2. Data and Initial Preliminary Analysis
2.1 Strong Motion and Teleseismic Data
Strong motion data from the Kobe earthquake were provided in digital form by the Japan Meteorological Agency (JMA) and by Toki et al. (1995) from the Committee of Earthquake Observation and Research in the Kansai Area (CEORKA). I scanned and digitized additional data provided in a report by Nakamura (1995) from the Japan Railway (JR). The locations of the near-source strong motion stations are shown in Figure 1. Adjacent to selected stations, I also show the low-pass filtered (1 Hz) velocity recordings, rotated into the direction that produces the maximum velocity. This rotation angle is indicated with a line through the station symbol. The largest velocity recording is at Takatori (TAK), which is located in one of the regions of JMA Intensity 7 (shaded regions, (Fig. 1) within the city of Kobe. Unfiltered, the peak ground velocity of the fault normal component at TAK is about 176 cm/sec. For comparison, the highest peak ground velocity recorded during the 1992 Northridge, California, earthquake was about 183 cm/sec at the Rinaldi Receiving Station ( Wald et al., 1996). Note that the largest motions at TAK are nearly normal to the fault strike direction (Fig. 1), consistent with a near-source, SH directivity pulse from strike-slip faulting. Similar observations have been documented for a number of other earthquakes over the last few decades (Somerville and Graves, 1993; Hall et al., 1995).
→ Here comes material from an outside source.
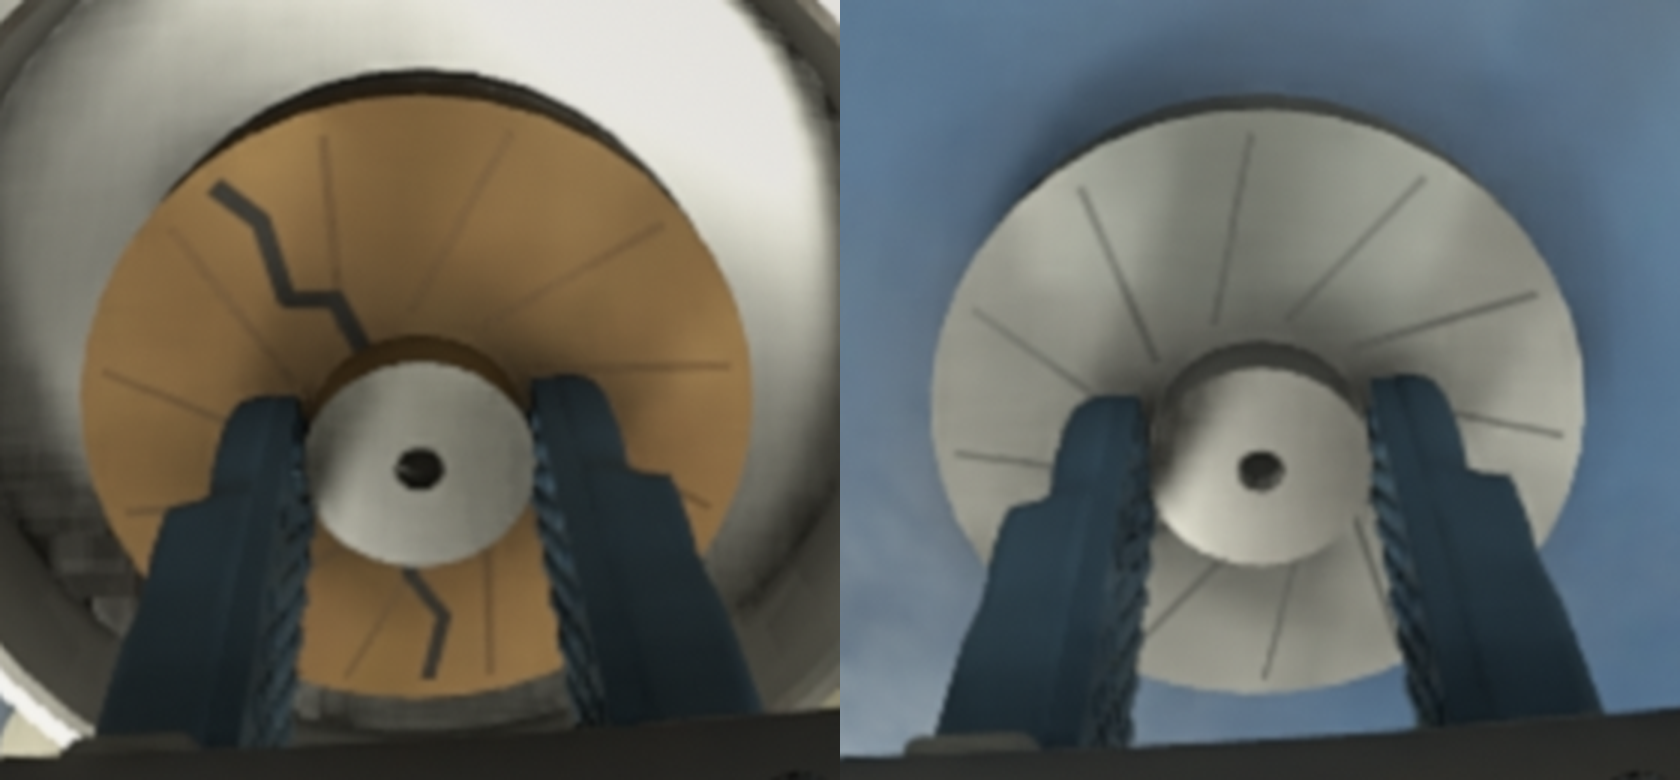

Although no ground motions were recorded on the northern part of Awaji Island (Fig. 1), ground motions there were probably severe. The percentage of damaged buildings on the northwestern portion of the island is even higher than in all portions of the city of Kobe (Comartin et al., 1995) and the JMA intensity was 7 in several locations (Fig. 1). The one ground motion recording made on Awaji Island, station AWA on the central part of the island (Fig. 1), is quite distant from the fault rupture, and unfortunately, the north component at AWA malfunctioned; this component was not used in the inversion. Similarly, north components at stations AID, AIO, MIN, SAK, and WAC malfunctioned and were not used, but I compute and display the predicted ground motions there from modeling the other data. Further, the east component at station TAZ and the vertical component at KBU are contaminated by long-period noise, so this component was not used.
I also include strong motion data from more distant stations (Fig. 1, inset) to improve the azimuthal coverage of the source. In the Osaka area, numerous recordings were made in addition to those shown, so I chose representative sites. The stations used in the inversion are listed in Table 1. Between 30 and 35 seconds of all three components of ground velocity (bandpass filtered from .05 to 0.5 Hz) are modeled at each site. Several near-fault stations (AWA, KBU, KOB, NIS, TAZ, and TAK) are doubly weighted in the inversion with respect to other stations since the wave propagation to the closer stations is more adequately modeled with a simplified velocity model, and several of these sites represent heavily damaged regions.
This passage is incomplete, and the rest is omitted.